Every year the sudden proliferation of buttercups heralds the coming of summer, and every year I’m seized by some weird artist-hoarder’s compulsion to harvest them all, as if I could somehow capture this time, this feeling; this strange, rich light that pours down on the world like honey. Irish summers are so fleeting. I thought maybe I could use the flowers somehow – perhaps draw with the pollen like yellow chalk, or just make some kind of installation. 

This year I actually gave in to that vague, futile impulse and went and sat in a field for hours, patiently decapitating buttercups, and adding them to a little pile that never really seemed to get any bigger. I carried them inside in a cardboard box and they have just been quietly wilting under the stairs for over a month now. 

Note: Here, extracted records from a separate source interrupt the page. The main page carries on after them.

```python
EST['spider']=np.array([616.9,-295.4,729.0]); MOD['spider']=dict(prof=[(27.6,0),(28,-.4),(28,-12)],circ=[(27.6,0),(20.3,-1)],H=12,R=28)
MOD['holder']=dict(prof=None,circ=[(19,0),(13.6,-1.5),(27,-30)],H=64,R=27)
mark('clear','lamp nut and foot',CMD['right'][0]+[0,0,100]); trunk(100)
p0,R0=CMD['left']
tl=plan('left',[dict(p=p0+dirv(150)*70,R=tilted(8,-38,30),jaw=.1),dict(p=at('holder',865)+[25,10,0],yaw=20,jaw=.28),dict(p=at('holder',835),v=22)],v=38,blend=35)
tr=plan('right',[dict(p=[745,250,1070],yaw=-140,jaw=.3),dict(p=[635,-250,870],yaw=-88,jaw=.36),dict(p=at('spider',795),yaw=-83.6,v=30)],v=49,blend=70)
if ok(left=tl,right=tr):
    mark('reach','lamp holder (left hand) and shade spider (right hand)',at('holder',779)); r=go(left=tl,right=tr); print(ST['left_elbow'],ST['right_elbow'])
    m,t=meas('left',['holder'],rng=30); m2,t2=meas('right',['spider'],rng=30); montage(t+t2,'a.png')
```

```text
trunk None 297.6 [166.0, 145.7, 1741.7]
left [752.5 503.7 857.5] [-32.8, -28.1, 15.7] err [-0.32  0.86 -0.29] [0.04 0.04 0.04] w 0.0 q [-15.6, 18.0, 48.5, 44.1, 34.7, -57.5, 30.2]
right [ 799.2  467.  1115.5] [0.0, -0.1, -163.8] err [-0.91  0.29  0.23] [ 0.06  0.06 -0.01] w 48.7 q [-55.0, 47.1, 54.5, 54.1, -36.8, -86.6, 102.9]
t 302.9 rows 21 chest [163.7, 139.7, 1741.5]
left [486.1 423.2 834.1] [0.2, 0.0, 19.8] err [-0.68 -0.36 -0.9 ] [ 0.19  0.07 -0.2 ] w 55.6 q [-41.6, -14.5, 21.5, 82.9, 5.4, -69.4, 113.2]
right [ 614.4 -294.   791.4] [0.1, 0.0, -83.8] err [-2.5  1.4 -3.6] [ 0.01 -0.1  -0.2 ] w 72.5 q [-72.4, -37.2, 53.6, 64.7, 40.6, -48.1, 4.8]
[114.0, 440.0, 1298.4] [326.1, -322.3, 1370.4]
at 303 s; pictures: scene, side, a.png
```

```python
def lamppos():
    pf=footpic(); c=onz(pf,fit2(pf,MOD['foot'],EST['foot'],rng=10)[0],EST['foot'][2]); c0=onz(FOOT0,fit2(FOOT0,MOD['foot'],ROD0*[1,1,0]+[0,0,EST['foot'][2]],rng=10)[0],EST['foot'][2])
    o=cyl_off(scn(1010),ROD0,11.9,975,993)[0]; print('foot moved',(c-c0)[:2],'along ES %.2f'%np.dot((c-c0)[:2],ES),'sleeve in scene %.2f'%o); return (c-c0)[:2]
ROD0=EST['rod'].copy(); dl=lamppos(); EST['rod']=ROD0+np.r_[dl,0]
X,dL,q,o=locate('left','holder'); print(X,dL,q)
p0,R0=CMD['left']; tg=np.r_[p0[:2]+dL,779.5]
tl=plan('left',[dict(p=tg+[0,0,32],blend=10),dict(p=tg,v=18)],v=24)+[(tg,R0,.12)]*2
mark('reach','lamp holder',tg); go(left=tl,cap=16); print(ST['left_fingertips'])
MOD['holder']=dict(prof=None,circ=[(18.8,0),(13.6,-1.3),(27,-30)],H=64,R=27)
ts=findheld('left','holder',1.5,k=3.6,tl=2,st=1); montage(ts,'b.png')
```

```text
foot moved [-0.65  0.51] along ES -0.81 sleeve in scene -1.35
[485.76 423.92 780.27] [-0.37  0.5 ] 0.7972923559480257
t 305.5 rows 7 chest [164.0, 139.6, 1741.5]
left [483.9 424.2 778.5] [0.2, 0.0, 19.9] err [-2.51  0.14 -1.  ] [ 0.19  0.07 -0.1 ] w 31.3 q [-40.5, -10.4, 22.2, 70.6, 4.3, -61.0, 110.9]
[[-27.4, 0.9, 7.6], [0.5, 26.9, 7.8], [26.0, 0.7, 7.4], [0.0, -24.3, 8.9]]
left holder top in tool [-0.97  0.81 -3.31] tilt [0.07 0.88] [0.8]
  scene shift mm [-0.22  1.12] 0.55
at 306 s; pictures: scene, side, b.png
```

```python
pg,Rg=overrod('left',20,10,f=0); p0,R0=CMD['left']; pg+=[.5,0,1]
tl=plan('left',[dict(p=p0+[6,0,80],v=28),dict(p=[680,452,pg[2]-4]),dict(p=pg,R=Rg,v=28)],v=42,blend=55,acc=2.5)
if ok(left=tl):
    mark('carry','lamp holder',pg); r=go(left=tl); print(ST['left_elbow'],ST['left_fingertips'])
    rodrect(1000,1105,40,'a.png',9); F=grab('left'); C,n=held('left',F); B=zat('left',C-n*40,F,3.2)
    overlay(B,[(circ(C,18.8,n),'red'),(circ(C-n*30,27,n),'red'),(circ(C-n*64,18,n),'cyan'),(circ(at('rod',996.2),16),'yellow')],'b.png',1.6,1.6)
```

I don’t know what the moral of this story is. 

I thought getting that book done and scanned would be cathartic, and maybe I would stop seeing everything as being short-lived and absurdly fragile and in a perpetual state of Ending – but then I came home and found this little finch. It appears he flew into the window, knocked himself unconscious, bounced into the water barrel and drowned. Which is ridiculous. He was still warm from the sun when I fished him out. I decided to take photos and make drawings, which is my default response to a corpse, and why I should never work in a funeral home. 

Still workin’ on a comic/book/thing about death. In the meantime, here is a detail from a drawing I did based on a 15th Century woodcut from the Heidelberger Totentanz – a book of images of the danse macabre. The book is basically a series of illustrations of dancing skeletons gettin’ all up in people’s business in order to remind them of their own mortality.
It is beautiful and poignant and friggin’ hilarious.